Why the French are Fighting Over Work Hours

Today's post was shared by Steven Greenhouse and comes from www.newyorker.com

It’s telling that in France, where several stores are fighting an order requiring them to close on Sundays, retail employees showed up at work last month wearing T-shirts that read, “YES WEEK END.” It was a play on Barack Obama’s 2008 campaign slogan, and a symbol of the fact that some in France—where shops have been barred from opening on Sundays, with some exceptions, since 1906—have lately been eyeing a more American approach to work.

In September, a French tribunal de commerce said that two big home-improvement stores, Castorama and Leroy Merlin, would face daily fines of a hundred and twenty thousand euros per store (about a hundred and fifty thousand dollars) if they continue to operate on Sunday. The retailers have said they will open despite the fines, the result of a lawsuit. People in France like to work on home improvement on Sundays, which makes it one of the busiest days for do-it-yourself stores, accounting for between fifteen and twenty per cent of their sales.
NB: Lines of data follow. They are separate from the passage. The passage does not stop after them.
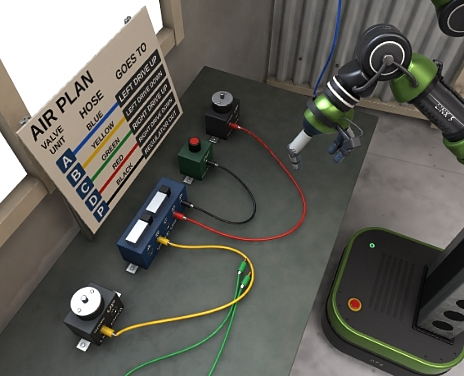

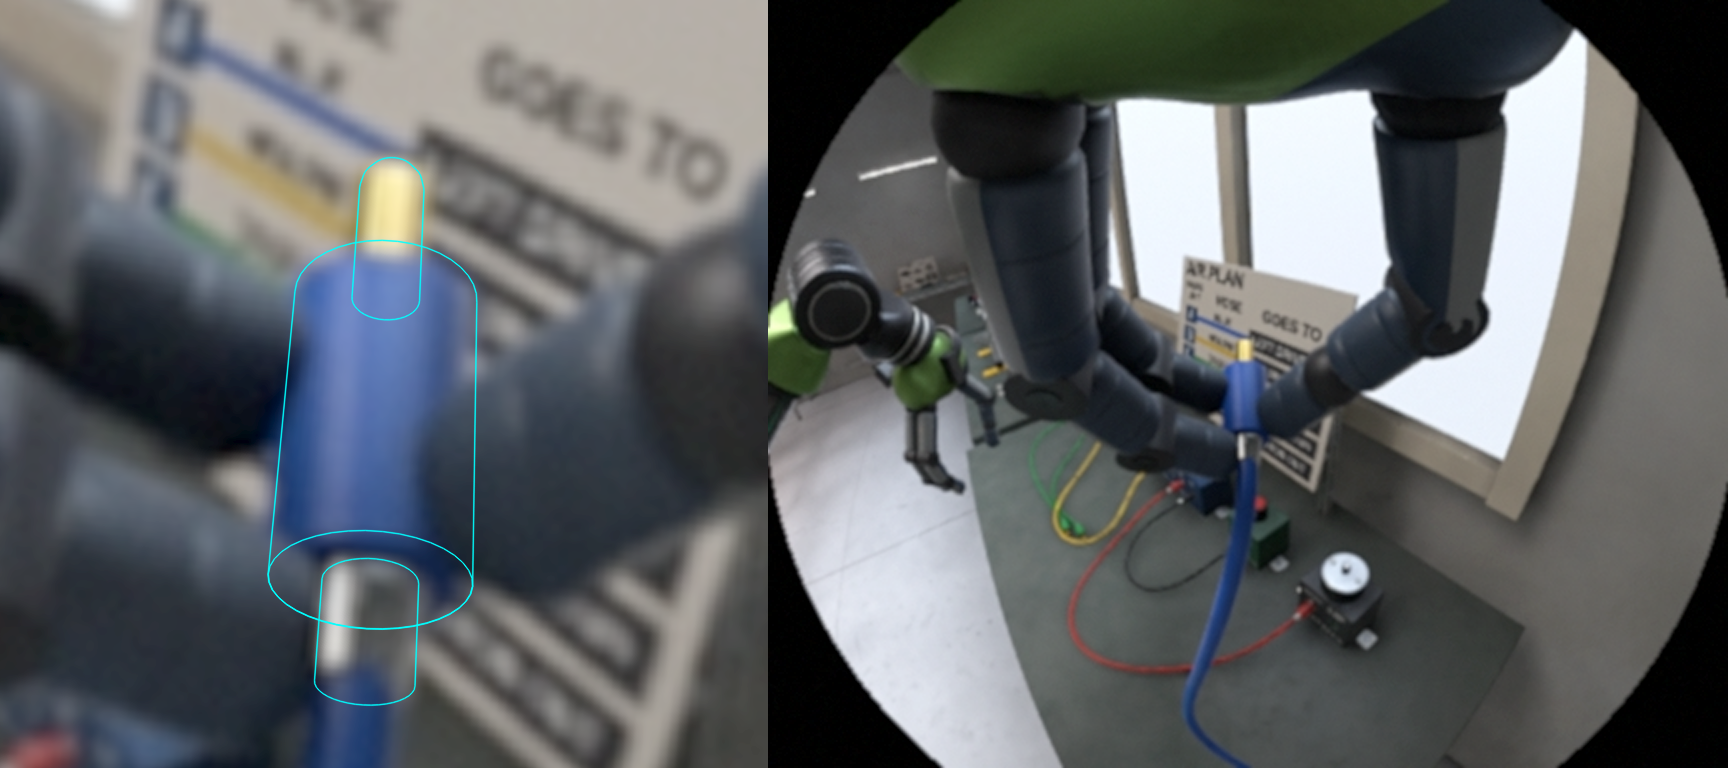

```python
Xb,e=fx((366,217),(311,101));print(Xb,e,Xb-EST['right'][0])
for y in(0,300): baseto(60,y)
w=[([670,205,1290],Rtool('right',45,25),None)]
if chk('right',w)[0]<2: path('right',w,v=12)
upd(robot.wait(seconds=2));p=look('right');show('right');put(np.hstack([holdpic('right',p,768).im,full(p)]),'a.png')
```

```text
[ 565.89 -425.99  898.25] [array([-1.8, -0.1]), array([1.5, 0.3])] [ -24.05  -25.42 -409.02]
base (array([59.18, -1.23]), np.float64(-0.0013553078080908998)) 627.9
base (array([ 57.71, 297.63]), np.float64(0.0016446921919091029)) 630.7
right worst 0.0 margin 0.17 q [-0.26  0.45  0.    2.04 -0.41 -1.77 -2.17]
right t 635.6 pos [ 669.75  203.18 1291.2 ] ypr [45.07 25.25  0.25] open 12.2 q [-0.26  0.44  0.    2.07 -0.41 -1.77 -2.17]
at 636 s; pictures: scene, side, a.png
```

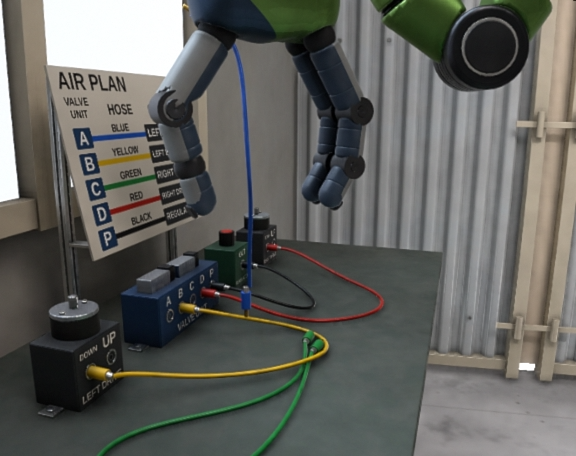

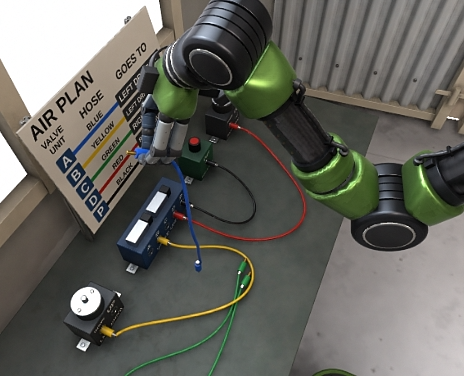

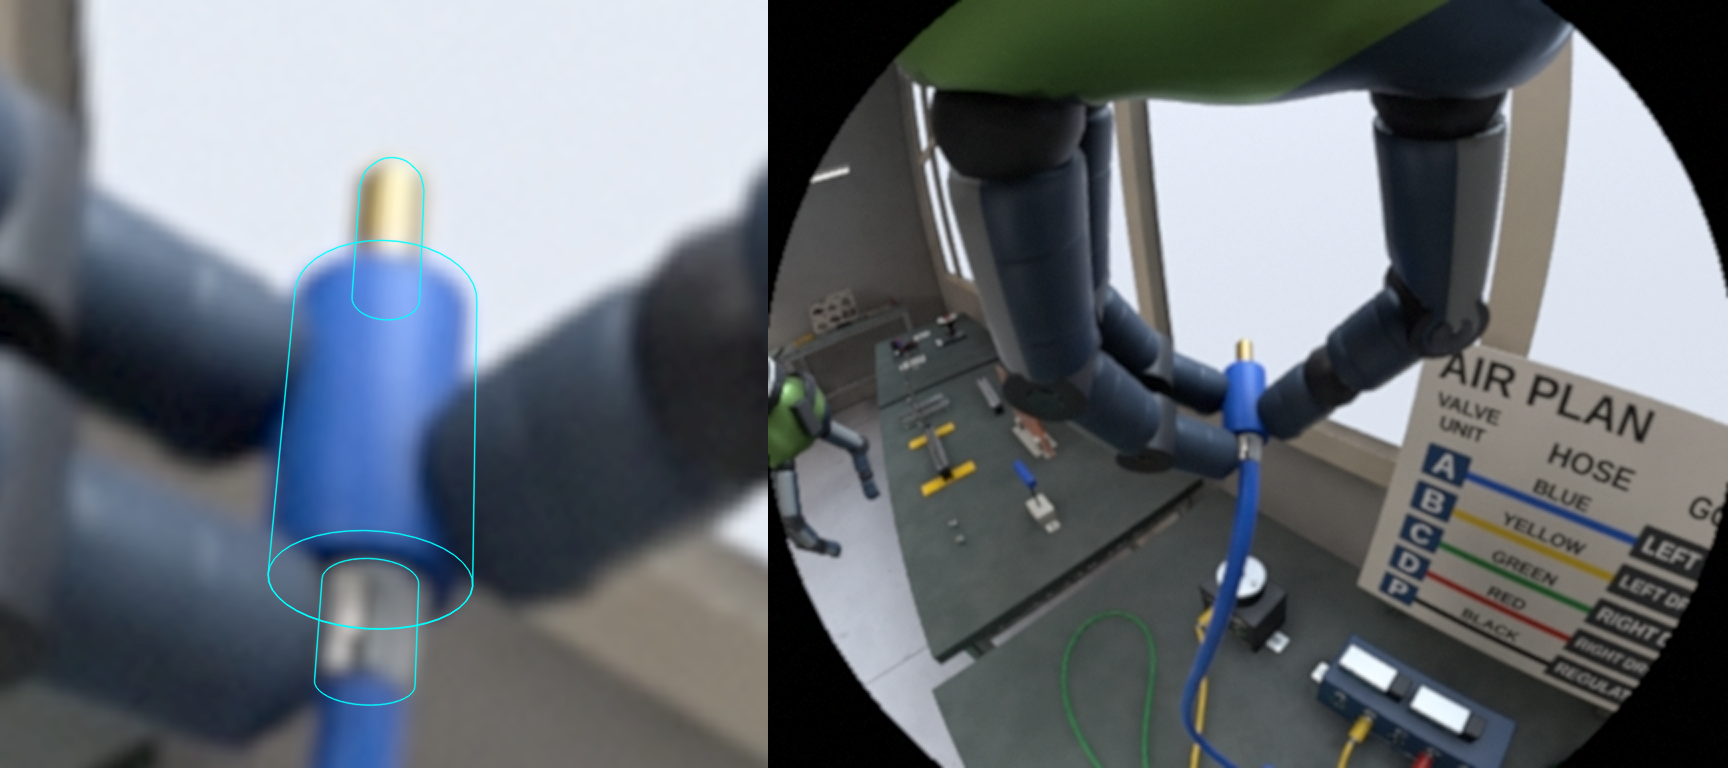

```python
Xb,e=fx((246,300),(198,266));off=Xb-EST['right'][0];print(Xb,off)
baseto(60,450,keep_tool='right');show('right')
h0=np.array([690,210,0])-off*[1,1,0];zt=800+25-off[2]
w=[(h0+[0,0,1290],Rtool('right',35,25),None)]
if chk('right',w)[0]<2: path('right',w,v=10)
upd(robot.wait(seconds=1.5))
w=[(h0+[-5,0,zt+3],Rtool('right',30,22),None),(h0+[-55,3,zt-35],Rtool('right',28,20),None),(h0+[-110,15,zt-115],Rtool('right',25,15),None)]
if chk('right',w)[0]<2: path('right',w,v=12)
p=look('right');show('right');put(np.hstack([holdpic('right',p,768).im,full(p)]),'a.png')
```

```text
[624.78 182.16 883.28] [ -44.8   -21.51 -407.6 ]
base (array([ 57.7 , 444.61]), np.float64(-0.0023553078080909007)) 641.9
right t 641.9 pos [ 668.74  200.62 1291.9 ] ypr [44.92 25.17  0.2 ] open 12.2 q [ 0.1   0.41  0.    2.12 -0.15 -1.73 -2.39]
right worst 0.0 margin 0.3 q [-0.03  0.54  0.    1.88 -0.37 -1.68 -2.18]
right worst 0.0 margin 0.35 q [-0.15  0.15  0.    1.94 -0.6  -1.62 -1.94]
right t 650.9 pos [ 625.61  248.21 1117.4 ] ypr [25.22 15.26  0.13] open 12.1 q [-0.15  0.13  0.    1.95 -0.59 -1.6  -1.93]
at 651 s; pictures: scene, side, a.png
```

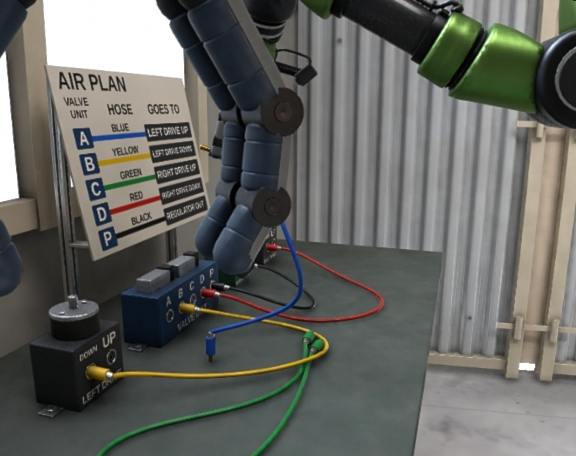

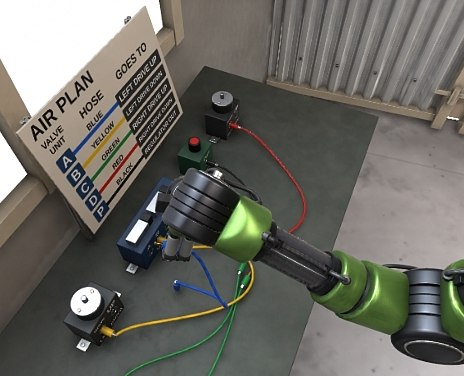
 Closing on Sunday could jeopardize the jobs of some twelve hundred employees, according to the Fédération des Magasins de Bricolage, which translates, roughly, as the Federation of Do-It-Yourself Stores.
“I really don
’t understand,” said one customer, quoted in the Catholic daily La Croix. “If everyone has agreed to work, why can’t you open the store?”
For an American coming from the world of 24/7...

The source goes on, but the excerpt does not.